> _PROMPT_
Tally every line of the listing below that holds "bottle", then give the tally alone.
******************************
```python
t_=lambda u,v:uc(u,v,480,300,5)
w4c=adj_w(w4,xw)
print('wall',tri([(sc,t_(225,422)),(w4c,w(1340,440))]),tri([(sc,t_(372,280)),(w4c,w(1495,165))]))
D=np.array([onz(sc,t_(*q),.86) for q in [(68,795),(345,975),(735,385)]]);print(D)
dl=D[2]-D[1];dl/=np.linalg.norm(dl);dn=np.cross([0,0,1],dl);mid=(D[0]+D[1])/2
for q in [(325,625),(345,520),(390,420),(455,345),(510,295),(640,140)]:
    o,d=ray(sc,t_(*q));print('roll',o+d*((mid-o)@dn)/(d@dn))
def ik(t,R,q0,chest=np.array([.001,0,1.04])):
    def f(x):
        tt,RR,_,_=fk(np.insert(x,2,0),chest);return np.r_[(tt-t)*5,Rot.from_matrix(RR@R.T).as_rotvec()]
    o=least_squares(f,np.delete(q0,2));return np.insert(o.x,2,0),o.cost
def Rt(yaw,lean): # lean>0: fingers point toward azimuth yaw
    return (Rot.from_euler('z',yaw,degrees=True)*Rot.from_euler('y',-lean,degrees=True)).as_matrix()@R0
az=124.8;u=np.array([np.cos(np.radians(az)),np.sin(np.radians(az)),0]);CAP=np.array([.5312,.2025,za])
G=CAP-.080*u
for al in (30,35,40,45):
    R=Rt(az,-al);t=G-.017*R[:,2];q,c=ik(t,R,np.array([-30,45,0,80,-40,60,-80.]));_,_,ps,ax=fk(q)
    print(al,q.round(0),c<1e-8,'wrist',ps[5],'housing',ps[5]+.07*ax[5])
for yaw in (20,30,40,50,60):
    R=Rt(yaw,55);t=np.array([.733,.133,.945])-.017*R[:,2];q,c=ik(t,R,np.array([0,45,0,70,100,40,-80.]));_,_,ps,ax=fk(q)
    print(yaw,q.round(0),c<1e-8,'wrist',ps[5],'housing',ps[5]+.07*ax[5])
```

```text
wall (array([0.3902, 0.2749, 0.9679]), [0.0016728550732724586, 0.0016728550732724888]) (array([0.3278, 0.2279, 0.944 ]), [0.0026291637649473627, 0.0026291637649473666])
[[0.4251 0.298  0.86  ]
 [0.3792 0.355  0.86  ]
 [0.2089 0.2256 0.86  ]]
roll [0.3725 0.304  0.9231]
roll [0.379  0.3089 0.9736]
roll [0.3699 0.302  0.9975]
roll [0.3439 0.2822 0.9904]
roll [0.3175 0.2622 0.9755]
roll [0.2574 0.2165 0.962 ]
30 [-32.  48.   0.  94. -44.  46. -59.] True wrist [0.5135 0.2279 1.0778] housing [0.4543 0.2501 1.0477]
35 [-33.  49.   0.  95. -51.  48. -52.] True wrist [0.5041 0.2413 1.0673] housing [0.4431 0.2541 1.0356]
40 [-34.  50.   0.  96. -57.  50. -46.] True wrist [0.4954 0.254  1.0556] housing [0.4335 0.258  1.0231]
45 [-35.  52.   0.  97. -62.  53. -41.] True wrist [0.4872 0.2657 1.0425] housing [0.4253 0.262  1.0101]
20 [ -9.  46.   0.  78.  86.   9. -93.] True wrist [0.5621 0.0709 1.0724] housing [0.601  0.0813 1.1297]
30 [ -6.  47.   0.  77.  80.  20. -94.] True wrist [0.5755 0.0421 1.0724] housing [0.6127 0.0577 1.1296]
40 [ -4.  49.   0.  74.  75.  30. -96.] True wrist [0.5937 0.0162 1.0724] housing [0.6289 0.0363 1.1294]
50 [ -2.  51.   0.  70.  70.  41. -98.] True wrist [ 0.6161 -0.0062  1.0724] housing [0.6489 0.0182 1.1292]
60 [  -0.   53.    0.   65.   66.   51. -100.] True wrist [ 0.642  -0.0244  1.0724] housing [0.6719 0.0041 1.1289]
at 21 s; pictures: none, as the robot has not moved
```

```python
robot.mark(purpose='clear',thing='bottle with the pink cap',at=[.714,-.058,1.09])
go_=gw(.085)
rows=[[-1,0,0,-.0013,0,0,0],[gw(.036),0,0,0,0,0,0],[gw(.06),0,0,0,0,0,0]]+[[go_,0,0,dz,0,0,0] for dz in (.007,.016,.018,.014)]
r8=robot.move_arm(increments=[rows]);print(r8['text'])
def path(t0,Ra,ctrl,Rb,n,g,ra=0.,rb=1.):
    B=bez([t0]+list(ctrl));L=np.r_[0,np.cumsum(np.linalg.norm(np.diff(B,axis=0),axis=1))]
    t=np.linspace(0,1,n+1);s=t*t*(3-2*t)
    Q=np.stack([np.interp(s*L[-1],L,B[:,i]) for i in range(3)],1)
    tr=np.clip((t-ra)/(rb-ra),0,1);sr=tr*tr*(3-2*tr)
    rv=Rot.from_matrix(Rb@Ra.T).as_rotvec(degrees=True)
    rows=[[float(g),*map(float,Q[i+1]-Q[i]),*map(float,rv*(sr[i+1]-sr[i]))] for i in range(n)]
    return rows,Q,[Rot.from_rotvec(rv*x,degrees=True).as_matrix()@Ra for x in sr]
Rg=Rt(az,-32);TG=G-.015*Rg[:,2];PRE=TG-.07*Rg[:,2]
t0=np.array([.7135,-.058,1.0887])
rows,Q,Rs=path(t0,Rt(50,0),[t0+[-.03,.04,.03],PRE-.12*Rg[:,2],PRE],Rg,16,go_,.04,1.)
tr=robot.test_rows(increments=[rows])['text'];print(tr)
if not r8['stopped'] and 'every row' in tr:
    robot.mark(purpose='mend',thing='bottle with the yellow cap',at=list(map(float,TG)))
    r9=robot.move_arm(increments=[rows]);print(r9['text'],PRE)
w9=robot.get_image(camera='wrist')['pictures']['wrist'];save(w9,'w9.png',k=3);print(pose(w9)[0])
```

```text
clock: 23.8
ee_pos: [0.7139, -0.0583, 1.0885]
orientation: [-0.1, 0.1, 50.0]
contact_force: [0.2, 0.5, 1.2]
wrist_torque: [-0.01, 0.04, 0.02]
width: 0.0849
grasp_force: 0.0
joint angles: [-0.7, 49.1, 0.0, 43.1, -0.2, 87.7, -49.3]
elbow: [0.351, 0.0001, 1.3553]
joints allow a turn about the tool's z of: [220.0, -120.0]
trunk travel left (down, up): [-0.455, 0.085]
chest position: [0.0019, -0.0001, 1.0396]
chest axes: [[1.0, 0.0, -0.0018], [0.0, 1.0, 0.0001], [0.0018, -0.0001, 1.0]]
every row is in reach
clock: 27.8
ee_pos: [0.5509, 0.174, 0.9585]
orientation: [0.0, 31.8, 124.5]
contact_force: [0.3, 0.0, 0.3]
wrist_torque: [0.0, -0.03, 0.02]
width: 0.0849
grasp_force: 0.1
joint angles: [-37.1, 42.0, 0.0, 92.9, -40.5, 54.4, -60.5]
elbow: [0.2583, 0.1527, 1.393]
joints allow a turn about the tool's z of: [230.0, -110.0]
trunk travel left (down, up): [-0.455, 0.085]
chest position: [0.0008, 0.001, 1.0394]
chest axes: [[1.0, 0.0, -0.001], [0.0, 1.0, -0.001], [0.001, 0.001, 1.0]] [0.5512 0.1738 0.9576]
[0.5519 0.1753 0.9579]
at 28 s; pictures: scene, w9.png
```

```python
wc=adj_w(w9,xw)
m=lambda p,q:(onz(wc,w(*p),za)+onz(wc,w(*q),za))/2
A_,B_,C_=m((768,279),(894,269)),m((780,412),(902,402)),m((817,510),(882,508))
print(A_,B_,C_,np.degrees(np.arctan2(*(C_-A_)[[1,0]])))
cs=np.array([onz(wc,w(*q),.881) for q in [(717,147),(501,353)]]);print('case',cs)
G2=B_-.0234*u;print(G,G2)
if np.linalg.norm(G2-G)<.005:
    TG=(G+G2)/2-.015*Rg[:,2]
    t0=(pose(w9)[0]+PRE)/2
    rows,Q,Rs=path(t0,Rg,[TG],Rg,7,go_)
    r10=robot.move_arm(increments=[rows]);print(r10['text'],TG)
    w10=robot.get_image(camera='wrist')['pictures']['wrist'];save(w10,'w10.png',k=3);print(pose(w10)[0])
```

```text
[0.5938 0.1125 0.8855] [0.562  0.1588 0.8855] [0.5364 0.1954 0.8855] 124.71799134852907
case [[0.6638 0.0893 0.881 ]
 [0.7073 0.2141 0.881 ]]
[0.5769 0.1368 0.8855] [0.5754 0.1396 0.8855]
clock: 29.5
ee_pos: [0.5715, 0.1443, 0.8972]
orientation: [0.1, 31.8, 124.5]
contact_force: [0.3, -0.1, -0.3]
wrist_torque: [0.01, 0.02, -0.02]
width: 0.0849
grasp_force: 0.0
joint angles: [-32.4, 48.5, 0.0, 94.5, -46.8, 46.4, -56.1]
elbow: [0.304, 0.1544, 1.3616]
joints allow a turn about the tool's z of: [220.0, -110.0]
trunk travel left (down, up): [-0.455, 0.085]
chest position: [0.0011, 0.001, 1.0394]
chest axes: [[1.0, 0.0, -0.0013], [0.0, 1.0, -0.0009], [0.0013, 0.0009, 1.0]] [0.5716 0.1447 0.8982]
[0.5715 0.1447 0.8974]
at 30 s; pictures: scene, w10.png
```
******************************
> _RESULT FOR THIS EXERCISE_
2